L’auspicio è che questa volta la Corte Costituzionale si esprima nel merito, in ordine ad una norma, contenuta in un decreto legge, che ha inciso in modo significativo sulla coerenza del sistema retributivo dei segretari comunali e provinciali. Sul punto non può che ribadirsi quanto scritto in tal senso in altra sede “La norma, ad avviso di chi scrive, ha creato un problema di coerenza retributiva del sistema, rispetto alle previsioni contenute nei contratti di lavoro tra i segretari che operano in enti privi di dirigenti e quelli che operano in enti con dirigenti. Infatti, in molte circostanze si verificano ipotesi in cui segretari in servizio in enti più piccoli, appartenenti a classi di segreteria inferiori, percepiscono una retribuzione più elevata dei colleghi in servizio in enti più grandi, appartenenti a classi di segreteria superiori. Inoltre, non è infrequente assistere a cambi di sedi che rappresentano un “avanzamento di carriera” cui corrisponde una riduzione complessiva della retribuzione percepita dal segretario che, proveniente da ente privo di dirigenti, si ritrova nel nuovo ente di dimensioni più grandi con i dirigenti ad avere un incremento dell’indennità di posizione che non compensa la perdita di una voce importante della retribuzione quale è quella dei diritti di rogito.
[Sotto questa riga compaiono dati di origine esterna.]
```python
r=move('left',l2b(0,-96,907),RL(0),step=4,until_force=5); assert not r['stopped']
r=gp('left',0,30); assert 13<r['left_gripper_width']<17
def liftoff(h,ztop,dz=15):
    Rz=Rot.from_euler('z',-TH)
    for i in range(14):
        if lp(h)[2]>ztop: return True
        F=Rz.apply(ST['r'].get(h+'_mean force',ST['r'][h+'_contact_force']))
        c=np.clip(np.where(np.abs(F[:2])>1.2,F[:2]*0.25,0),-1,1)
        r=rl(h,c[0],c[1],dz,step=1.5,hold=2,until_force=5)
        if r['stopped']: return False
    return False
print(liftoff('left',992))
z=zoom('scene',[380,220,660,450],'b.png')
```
Su tale aspetto l’auspicio è che si apra una riflessione seria, in quanto non è corretto che all’aumento della complessità del lavoro e delle responsabilità non segua un coerente sviluppo del sistema retributivo. Uno dei principi costituzionali in tema di lavoro è quello scolpito nell’art. 36 il quale sancisce che “Il lavoratore ha diritto ad una retribuzione proporzionata alla quantità e qualità del suo lavoro”. La norma sui diritti di rogito, inserita in un provvedimento d’urgenza, modificata in sede di conversione con una norma che ha creato notevoli problemi interpretativi, non ha minimamente valutato le conseguenze in tema di coerenza del sistema retributivo dei segretari comunali” (A. Scarsella, Diritti di rogito per i Segretari degli Enti locali, Maggioli Editore 2018, pag. 87).